Tuesday, December 6, 2011

Flies land on dry arms and no one notices

Colder here. December 6, 2011. Day three in India, first day at placement. We drove thirty minutes away from our flats, passed laborers in colorful silks and cottons waiting to be picked up from work, past bony cows eating trash and past torn posters and billboards on dimpled tin walls. We turned into a large tract of land in the middle of Delhi, where the smog still seeps in but flowers of gold and pink and orange line the road, vines hanging between columns and fields of vegetables in parallel and perpendicular lines. We walked into Mother Teresa's Home for the Dying and Destitute, anxious and excited and scared and wishful and all the other adjectives fluttering around in heart and stomach. A large walkway goes straight through the nearly all outdoor center, men on the left, women on the right, Lalet, one of the staff members for CCS, told us.
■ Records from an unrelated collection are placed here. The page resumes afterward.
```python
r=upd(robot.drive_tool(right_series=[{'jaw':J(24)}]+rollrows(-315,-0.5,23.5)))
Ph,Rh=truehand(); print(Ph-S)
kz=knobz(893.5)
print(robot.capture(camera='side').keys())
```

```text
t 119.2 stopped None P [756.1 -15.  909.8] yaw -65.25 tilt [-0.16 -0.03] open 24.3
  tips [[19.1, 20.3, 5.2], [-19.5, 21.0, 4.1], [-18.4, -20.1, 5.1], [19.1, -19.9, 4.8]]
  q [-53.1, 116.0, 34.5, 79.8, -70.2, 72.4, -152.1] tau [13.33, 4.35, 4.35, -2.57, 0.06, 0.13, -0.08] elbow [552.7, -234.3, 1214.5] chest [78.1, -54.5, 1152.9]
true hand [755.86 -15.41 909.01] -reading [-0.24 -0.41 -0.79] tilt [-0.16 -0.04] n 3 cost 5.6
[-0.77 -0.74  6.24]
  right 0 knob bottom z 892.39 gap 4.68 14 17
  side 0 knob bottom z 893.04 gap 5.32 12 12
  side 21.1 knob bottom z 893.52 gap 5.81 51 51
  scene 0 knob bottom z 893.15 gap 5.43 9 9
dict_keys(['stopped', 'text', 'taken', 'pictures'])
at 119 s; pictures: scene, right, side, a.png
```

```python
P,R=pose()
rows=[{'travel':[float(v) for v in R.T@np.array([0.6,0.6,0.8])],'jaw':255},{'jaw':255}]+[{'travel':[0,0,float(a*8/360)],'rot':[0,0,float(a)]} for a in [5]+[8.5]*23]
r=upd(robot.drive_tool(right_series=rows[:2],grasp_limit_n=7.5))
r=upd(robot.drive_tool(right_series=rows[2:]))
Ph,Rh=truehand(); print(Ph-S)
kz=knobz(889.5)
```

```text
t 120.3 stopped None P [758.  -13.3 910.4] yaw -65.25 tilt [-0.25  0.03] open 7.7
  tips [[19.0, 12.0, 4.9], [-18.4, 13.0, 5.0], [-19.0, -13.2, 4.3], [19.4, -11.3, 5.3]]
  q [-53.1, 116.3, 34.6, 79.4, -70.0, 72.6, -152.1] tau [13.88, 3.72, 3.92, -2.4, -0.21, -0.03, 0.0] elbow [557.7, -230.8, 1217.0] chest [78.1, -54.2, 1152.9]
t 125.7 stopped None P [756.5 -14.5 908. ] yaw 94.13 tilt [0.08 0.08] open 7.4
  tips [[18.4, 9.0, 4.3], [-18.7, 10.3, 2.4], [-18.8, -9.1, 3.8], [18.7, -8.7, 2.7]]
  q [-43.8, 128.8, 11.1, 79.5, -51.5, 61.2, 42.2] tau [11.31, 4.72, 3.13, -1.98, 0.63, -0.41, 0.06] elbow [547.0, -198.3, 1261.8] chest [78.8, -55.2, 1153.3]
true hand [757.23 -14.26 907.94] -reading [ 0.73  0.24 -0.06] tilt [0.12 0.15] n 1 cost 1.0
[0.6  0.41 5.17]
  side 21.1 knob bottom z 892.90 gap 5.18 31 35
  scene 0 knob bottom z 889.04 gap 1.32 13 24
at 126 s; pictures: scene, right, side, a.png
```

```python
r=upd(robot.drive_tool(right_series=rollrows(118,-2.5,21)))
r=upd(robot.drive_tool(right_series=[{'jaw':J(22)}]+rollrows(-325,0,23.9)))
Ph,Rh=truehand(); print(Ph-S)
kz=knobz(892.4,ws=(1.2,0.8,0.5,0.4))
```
We hear crying, screaming and sobbing and little laughter, and we scuff across the tiles, and meet the mother nun, patients coming us to us and talking grunts or Hindi or babble, indiscernible to me, and all around there are women and men in various states of mental chaos and I don't think I can do this, but I must, I say to myself, I must. 
And so in my new Indian dress that we are required to wear, a pale green silky tunic, I sit with the women for hours, and hold their hands, and rub their backs when they cry and almost cry myself. 
Mother Teresa's center in New Delhi is a recent institution that takes men and women with either physical or mental disabilities and gives them a place to stay, food to eat, comfort, and maybe even love, until they die.
Most do not have family. I would be surprised to see you not shocked, Bella said. 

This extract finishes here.